千机谶

52 耿星曙与迟长初


事实上,他这张脸若是年轻之时,必也是俊美出尘的,现在看着沟壑纵横,只有无上仙姿依旧分毫不损,这船慢悠悠地划了过来,我负着手做清高状,对这个男子凝眸而视。
    他将竹篙随意横斜于船头,便对我行礼道:“参见上神。”
    我摸着下巴狐疑地瞥了他一眼,然后试探地问道:“你可是昔年八大上仙之一的参商星君?”

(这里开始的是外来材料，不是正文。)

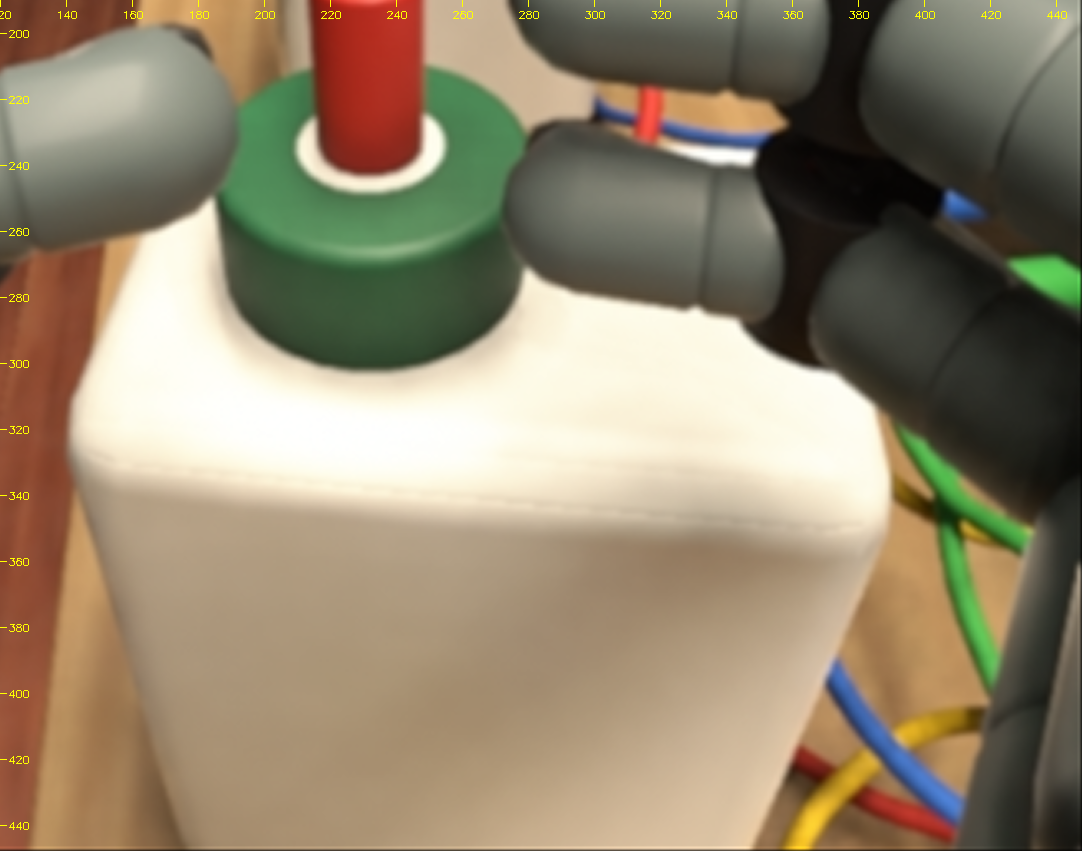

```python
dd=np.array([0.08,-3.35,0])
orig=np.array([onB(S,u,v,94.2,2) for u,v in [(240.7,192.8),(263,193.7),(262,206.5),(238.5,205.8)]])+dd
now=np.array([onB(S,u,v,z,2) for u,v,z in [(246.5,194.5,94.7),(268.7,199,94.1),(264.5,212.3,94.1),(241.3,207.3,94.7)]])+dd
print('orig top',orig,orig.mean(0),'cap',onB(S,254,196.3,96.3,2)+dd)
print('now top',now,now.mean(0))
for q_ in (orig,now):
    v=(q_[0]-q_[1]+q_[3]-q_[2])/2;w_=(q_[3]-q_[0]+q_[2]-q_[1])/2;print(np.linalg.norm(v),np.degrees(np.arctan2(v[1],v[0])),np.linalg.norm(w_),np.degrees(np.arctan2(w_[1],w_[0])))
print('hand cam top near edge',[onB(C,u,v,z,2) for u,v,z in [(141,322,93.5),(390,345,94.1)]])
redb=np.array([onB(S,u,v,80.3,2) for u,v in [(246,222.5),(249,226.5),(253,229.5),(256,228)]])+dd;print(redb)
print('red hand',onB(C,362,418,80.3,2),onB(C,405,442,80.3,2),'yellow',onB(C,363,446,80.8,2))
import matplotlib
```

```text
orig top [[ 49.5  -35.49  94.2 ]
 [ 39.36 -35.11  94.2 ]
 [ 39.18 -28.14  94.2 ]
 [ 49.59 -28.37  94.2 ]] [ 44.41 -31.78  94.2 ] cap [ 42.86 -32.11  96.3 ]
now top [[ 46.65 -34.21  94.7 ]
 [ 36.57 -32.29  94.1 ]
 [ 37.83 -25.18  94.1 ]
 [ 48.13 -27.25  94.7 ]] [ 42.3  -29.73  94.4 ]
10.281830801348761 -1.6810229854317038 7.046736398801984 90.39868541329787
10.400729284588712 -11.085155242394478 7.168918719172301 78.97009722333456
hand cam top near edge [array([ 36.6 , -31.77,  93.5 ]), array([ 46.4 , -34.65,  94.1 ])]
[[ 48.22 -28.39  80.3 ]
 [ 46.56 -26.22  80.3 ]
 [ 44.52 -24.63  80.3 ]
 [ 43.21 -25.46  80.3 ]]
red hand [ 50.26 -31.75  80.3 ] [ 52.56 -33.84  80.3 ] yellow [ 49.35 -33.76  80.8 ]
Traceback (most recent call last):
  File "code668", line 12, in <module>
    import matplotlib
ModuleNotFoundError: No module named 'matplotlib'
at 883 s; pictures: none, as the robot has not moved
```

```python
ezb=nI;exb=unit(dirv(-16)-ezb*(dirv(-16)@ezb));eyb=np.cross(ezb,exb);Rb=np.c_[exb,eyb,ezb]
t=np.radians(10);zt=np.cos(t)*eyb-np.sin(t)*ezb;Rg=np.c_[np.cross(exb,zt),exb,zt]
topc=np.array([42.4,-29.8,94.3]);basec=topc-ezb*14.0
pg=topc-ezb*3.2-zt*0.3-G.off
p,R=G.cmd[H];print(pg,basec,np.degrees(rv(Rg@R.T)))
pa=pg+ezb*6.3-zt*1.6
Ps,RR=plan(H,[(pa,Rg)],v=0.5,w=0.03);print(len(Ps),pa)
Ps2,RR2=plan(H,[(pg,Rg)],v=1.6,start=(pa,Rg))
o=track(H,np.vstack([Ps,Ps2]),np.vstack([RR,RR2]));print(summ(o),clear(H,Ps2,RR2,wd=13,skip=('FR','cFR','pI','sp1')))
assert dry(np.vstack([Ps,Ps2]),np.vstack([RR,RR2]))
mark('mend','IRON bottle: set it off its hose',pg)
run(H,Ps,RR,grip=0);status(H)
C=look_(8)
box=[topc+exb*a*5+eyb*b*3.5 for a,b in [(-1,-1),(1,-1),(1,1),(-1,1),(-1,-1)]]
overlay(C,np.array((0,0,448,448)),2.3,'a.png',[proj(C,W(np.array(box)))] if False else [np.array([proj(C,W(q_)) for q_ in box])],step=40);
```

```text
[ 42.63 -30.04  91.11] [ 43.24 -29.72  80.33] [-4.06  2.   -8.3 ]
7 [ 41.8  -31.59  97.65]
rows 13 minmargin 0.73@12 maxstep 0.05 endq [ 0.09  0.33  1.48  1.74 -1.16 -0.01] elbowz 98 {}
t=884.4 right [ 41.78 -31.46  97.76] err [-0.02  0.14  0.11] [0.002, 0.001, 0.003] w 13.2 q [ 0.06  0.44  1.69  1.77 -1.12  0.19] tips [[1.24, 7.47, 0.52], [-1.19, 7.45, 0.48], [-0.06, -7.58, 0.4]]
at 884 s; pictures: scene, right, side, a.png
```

    “正是泊溪。”他的嘴角一勾,仿佛并不在意自己如何竟会变成了如斯模样。
    我却觉得惊奇,想到这个事,不由得问了他一句:“龙吟溪,这里可是……芜落?”
    他眼底的碎光暗了几许,“是。”
    我浑身一震。关于芜落和泊溪,他们之间的传说实在是太多了,真要说起来,竟然全不知该从何说起。只不过依着《诸仙志》上的那点记载,这个泊溪十足的是个渣男。不但见异思迁,还对原配也就是芜落大打出手……
    只是我瞧着泊溪看了无数眼,也并未觉得他就是那般没有良心的上仙。
    大概……是记载出了岔子?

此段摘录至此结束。